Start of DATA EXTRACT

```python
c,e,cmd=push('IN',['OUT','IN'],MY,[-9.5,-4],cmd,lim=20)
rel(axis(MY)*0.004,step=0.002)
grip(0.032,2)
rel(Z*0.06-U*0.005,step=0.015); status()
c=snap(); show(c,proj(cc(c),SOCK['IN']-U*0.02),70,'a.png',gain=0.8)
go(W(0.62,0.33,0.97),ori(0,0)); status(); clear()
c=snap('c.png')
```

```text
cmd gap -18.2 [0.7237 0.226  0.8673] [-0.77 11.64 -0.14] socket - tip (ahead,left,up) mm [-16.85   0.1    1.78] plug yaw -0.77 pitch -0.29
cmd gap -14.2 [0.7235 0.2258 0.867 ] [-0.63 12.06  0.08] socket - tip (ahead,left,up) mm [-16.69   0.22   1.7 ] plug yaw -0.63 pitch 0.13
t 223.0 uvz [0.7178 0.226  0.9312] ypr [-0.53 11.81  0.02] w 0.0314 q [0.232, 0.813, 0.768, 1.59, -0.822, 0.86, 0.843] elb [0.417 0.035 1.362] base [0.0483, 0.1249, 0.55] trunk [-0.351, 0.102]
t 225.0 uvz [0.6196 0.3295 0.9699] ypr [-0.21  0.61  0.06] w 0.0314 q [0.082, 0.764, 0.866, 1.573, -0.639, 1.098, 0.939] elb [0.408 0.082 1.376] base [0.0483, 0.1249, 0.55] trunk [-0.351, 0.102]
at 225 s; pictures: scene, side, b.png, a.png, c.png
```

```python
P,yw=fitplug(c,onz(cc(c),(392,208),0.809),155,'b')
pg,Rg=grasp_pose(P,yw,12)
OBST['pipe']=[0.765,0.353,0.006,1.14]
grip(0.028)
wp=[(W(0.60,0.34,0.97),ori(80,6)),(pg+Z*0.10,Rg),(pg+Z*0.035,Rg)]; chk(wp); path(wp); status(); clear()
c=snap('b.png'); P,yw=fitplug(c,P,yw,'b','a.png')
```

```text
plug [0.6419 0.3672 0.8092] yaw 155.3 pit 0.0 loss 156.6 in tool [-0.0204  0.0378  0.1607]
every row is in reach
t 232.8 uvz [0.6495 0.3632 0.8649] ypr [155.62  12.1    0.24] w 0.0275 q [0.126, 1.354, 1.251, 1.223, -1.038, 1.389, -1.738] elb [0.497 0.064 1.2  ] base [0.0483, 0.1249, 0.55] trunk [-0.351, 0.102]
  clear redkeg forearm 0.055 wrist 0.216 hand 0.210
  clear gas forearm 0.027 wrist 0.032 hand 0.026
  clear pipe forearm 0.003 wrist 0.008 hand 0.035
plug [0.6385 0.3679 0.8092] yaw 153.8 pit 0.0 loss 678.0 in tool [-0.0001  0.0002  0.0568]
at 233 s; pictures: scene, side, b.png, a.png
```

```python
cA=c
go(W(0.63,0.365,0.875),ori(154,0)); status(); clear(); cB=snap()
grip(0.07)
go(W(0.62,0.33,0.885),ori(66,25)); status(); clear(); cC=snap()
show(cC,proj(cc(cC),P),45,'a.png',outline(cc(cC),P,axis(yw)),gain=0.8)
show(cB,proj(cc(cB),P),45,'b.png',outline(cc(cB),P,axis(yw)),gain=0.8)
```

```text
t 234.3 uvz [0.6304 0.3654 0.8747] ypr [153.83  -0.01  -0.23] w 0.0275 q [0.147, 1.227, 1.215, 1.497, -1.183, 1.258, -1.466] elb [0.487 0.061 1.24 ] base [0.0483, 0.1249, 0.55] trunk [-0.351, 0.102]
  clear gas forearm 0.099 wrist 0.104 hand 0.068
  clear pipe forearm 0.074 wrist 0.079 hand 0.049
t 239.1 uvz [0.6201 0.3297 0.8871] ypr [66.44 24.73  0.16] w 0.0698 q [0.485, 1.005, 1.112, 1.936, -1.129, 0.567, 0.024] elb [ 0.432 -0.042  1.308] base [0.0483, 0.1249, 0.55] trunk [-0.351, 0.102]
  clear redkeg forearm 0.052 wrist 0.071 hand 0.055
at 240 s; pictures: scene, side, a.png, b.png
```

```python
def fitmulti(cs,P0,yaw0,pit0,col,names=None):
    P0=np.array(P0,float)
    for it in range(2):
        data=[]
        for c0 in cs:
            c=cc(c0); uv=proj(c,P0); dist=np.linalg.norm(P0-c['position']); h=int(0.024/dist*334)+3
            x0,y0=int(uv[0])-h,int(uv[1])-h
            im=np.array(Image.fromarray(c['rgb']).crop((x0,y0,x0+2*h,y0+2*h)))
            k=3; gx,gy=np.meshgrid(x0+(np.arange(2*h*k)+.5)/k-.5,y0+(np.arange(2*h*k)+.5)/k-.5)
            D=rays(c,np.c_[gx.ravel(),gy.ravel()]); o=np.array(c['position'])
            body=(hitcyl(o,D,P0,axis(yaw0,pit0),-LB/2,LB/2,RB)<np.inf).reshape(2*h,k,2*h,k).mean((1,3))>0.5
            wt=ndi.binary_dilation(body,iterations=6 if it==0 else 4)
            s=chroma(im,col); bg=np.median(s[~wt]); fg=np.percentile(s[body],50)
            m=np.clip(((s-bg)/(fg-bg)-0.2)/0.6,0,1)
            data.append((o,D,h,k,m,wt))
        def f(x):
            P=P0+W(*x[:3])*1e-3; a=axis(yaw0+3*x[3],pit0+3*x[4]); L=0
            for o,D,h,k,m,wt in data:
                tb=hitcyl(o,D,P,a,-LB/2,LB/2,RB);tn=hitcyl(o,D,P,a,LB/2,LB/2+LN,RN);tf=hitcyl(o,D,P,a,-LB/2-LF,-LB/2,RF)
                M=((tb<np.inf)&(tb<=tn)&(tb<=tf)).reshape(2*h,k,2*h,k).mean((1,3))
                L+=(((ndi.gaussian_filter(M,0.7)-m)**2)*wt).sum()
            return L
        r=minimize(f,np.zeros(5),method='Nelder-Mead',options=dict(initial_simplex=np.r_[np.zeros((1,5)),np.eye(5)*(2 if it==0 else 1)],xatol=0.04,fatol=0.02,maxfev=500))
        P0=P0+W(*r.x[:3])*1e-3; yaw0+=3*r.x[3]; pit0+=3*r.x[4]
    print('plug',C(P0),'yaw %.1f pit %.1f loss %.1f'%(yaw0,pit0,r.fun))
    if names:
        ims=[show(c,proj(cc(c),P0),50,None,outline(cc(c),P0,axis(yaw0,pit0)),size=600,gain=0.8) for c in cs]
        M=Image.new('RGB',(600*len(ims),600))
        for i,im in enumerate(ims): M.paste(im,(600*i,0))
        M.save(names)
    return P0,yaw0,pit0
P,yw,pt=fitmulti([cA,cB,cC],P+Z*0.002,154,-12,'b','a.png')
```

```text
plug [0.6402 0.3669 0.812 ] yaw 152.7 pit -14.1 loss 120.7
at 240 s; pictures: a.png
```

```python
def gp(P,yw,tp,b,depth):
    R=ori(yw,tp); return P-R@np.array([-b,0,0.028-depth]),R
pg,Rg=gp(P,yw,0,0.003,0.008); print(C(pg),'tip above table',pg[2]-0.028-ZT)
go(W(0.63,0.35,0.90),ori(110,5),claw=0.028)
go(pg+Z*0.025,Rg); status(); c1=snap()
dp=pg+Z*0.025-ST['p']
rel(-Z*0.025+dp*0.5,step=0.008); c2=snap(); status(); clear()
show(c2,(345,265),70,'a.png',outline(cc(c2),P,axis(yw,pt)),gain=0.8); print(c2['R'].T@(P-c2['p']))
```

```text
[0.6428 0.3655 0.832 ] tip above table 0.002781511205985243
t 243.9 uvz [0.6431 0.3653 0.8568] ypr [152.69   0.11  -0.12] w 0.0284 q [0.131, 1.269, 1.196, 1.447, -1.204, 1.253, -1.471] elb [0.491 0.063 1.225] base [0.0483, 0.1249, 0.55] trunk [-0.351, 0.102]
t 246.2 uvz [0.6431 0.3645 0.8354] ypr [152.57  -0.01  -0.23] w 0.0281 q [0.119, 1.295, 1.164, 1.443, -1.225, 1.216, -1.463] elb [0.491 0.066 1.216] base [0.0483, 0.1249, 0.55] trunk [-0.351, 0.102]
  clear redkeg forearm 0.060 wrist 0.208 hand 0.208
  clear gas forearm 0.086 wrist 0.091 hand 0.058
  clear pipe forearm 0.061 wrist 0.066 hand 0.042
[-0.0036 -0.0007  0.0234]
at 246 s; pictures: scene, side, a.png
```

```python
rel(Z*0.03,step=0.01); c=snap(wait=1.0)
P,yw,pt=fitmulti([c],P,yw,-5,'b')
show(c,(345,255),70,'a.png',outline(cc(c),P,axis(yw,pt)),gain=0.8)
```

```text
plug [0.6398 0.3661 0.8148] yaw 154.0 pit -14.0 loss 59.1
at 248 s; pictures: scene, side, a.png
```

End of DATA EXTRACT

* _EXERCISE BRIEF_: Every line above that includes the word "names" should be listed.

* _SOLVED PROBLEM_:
def fitmulti(cs,P0,yaw0,pit0,col,names=None):
    if names:
        M.save(names)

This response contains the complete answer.